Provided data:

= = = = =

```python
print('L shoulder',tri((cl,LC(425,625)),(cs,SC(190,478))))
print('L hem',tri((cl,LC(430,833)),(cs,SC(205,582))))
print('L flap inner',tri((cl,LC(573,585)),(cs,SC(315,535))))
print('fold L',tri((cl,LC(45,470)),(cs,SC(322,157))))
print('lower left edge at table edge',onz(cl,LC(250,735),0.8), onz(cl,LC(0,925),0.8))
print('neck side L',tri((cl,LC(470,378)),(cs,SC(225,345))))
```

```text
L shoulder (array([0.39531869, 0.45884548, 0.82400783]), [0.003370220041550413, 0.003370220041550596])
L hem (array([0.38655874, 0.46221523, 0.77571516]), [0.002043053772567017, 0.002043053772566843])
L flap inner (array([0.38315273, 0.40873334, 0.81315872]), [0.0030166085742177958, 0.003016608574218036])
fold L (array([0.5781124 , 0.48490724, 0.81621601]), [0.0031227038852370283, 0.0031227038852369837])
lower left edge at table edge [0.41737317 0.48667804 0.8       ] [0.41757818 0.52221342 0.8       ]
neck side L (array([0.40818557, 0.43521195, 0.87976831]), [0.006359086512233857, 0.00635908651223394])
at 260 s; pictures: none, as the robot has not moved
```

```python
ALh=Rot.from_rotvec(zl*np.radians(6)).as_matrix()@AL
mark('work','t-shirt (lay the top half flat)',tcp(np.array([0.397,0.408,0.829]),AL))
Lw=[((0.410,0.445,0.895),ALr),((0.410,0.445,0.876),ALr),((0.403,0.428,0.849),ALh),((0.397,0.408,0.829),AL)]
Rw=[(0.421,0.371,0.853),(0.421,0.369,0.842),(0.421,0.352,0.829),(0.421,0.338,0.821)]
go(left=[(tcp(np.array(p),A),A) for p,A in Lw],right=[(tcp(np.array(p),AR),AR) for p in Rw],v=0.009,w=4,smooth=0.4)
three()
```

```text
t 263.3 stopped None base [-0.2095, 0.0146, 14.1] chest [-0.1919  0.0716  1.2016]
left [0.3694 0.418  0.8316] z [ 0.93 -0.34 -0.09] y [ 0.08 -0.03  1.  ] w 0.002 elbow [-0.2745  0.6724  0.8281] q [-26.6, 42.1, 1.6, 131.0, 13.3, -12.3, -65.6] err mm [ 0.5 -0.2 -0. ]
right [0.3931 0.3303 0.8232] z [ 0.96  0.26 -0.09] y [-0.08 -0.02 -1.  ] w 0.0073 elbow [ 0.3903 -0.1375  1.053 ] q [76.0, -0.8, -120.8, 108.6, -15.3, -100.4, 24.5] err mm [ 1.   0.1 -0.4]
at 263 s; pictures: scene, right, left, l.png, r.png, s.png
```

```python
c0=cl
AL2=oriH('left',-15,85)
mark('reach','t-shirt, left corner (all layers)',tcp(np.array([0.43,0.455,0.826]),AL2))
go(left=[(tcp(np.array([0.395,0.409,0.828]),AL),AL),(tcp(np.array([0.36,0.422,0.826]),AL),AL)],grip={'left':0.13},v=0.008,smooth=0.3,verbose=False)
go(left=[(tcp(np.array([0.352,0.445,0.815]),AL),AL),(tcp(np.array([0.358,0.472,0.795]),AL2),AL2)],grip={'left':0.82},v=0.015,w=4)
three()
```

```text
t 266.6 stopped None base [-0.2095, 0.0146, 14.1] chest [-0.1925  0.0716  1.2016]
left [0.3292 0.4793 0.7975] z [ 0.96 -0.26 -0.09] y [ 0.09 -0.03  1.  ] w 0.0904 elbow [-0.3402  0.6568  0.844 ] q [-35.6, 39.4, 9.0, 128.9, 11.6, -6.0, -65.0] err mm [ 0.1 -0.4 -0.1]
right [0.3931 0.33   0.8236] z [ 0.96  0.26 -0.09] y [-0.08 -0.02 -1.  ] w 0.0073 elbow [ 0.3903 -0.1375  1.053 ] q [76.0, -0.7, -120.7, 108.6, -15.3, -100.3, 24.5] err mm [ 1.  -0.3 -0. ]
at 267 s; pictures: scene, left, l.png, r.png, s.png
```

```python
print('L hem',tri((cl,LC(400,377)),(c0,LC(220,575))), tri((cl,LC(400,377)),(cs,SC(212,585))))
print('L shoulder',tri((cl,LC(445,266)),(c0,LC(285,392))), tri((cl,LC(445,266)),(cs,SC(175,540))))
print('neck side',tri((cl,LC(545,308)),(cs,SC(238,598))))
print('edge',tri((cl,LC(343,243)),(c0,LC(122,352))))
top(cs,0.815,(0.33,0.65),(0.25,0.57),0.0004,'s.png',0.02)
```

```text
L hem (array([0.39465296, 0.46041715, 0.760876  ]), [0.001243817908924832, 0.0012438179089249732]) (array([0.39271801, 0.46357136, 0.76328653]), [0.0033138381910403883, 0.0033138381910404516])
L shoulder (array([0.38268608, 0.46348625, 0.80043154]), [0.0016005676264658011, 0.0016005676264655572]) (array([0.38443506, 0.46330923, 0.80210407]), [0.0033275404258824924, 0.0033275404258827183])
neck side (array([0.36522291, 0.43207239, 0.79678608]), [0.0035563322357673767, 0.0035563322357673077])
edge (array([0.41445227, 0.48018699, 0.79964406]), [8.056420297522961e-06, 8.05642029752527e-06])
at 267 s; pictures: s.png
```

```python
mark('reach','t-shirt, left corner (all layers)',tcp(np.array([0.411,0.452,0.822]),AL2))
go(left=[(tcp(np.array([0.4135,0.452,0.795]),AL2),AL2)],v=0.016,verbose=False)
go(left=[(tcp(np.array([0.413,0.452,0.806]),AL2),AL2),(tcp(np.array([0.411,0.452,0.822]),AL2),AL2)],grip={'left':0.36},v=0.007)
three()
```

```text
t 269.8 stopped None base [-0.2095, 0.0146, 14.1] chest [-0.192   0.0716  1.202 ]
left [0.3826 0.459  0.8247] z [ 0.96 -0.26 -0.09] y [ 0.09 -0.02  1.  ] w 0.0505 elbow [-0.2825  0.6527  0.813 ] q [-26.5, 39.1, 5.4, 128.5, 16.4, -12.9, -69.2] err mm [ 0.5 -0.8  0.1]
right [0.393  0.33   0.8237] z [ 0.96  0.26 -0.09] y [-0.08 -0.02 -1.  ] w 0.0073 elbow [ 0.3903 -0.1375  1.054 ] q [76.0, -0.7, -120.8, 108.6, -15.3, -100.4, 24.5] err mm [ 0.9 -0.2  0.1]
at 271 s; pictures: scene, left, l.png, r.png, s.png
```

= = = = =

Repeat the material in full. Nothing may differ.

```python
print('L shoulder',tri((cl,LC(425,625)),(cs,SC(190,478))))
print('L hem',tri((cl,LC(430,833)),(cs,SC(205,582))))
print('L flap inner',tri((cl,LC(573,585)),(cs,SC(315,535))))
print('fold L',tri((cl,LC(45,470)),(cs,SC(322,157))))
print('lower left edge at table edge',onz(cl,LC(250,735),0.8), onz(cl,LC(0,925),0.8))
print('neck side L',tri((cl,LC(470,378)),(cs,SC(225,345))))
```

```text
L shoulder (array([0.39531869, 0.45884548, 0.82400783]), [0.003370220041550413, 0.003370220041550596])
L hem (array([0.38655874, 0.46221523, 0.77571516]), [0.002043053772567017, 0.002043053772566843])
L flap inner (array([0.38315273, 0.40873334, 0.81315872]), [0.0030166085742177958, 0.003016608574218036])
fold L (array([0.5781124 , 0.48490724, 0.81621601]), [0.0031227038852370283, 0.0031227038852369837])
lower left edge at table edge [0.41737317 0.48667804 0.8       ] [0.41757818 0.52221342 0.8       ]
neck side L (array([0.40818557, 0.43521195, 0.87976831]), [0.006359086512233857, 0.00635908651223394])
at 260 s; pictures: none, as the robot has not moved
```

```python
ALh=Rot.from_rotvec(zl*np.radians(6)).as_matrix()@AL
mark('work','t-shirt (lay the top half flat)',tcp(np.array([0.397,0.408,0.829]),AL))
Lw=[((0.410,0.445,0.895),ALr),((0.410,0.445,0.876),ALr),((0.403,0.428,0.849),ALh),((0.397,0.408,0.829),AL)]
Rw=[(0.421,0.371,0.853),(0.421,0.369,0.842),(0.421,0.352,0.829),(0.421,0.338,0.821)]
go(left=[(tcp(np.array(p),A),A) for p,A in Lw],right=[(tcp(np.array(p),AR),AR) for p in Rw],v=0.009,w=4,smooth=0.4)
three()
```

```text
t 263.3 stopped None base [-0.2095, 0.0146, 14.1] chest [-0.1919  0.0716  1.2016]
left [0.3694 0.418  0.8316] z [ 0.93 -0.34 -0.09] y [ 0.08 -0.03  1.  ] w 0.002 elbow [-0.2745  0.6724  0.8281] q [-26.6, 42.1, 1.6, 131.0, 13.3, -12.3, -65.6] err mm [ 0.5 -0.2 -0. ]
right [0.3931 0.3303 0.8232] z [ 0.96  0.26 -0.09] y [-0.08 -0.02 -1.  ] w 0.0073 elbow [ 0.3903 -0.1375  1.053 ] q [76.0, -0.8, -120.8, 108.6, -15.3, -100.4, 24.5] err mm [ 1.   0.1 -0.4]
at 263 s; pictures: scene, right, left, l.png, r.png, s.png
```

```python
c0=cl
AL2=oriH('left',-15,85)
mark('reach','t-shirt, left corner (all layers)',tcp(np.array([0.43,0.455,0.826]),AL2))
go(left=[(tcp(np.array([0.395,0.409,0.828]),AL),AL),(tcp(np.array([0.36,0.422,0.826]),AL),AL)],grip={'left':0.13},v=0.008,smooth=0.3,verbose=False)
go(left=[(tcp(np.array([0.352,0.445,0.815]),AL),AL),(tcp(np.array([0.358,0.472,0.795]),AL2),AL2)],grip={'left':0.82},v=0.015,w=4)
three()
```

```text
t 266.6 stopped None base [-0.2095, 0.0146, 14.1] chest [-0.1925  0.0716  1.2016]
left [0.3292 0.4793 0.7975] z [ 0.96 -0.26 -0.09] y [ 0.09 -0.03  1.  ] w 0.0904 elbow [-0.3402  0.6568  0.844 ] q [-35.6, 39.4, 9.0, 128.9, 11.6, -6.0, -65.0] err mm [ 0.1 -0.4 -0.1]
right [0.3931 0.33   0.8236] z [ 0.96  0.26 -0.09] y [-0.08 -0.02 -1.  ] w 0.0073 elbow [ 0.3903 -0.1375  1.053 ] q [76.0, -0.7, -120.7, 108.6, -15.3, -100.3, 24.5] err mm [ 1.  -0.3 -0. ]
at 267 s; pictures: scene, left, l.png, r.png, s.png
```

```python
print('L hem',tri((cl,LC(400,377)),(c0,LC(220,575))), tri((cl,LC(400,377)),(cs,SC(212,585))))
print('L shoulder',tri((cl,LC(445,266)),(c0,LC(285,392))), tri((cl,LC(445,266)),(cs,SC(175,540))))
print('neck side',tri((cl,LC(545,308)),(cs,SC(238,598))))
print('edge',tri((cl,LC(343,243)),(c0,LC(122,352))))
top(cs,0.815,(0.33,0.65),(0.25,0.57),0.0004,'s.png',0.02)
```

```text
L hem (array([0.39465296, 0.46041715, 0.760876  ]), [0.001243817908924832, 0.0012438179089249732]) (array([0.39271801, 0.46357136, 0.76328653]), [0.0033138381910403883, 0.0033138381910404516])
L shoulder (array([0.38268608, 0.46348625, 0.80043154]), [0.0016005676264658011, 0.0016005676264655572]) (array([0.38443506, 0.46330923, 0.80210407]), [0.0033275404258824924, 0.0033275404258827183])
neck side (array([0.36522291, 0.43207239, 0.79678608]), [0.0035563322357673767, 0.0035563322357673077])
edge (array([0.41445227, 0.48018699, 0.79964406]), [8.056420297522961e-06, 8.05642029752527e-06])
at 267 s; pictures: s.png
```

```python
mark('reach','t-shirt, left corner (all layers)',tcp(np.array([0.411,0.452,0.822]),AL2))
go(left=[(tcp(np.array([0.4135,0.452,0.795]),AL2),AL2)],v=0.016,verbose=False)
go(left=[(tcp(np.array([0.413,0.452,0.806]),AL2),AL2),(tcp(np.array([0.411,0.452,0.822]),AL2),AL2)],grip={'left':0.36},v=0.007)
three()
```

```text
t 269.8 stopped None base [-0.2095, 0.0146, 14.1] chest [-0.192   0.0716  1.202 ]
left [0.3826 0.459  0.8247] z [ 0.96 -0.26 -0.09] y [ 0.09 -0.02  1.  ] w 0.0505 elbow [-0.2825  0.6527  0.813 ] q [-26.5, 39.1, 5.4, 128.5, 16.4, -12.9, -69.2] err mm [ 0.5 -0.8  0.1]
right [0.393  0.33   0.8237] z [ 0.96  0.26 -0.09] y [-0.08 -0.02 -1.  ] w 0.0073 elbow [ 0.3903 -0.1375  1.054 ] q [76.0, -0.7, -120.8, 108.6, -15.3, -100.4, 24.5] err mm [ 0.9 -0.2  0.1]
at 271 s; pictures: scene, left, l.png, r.png, s.png
```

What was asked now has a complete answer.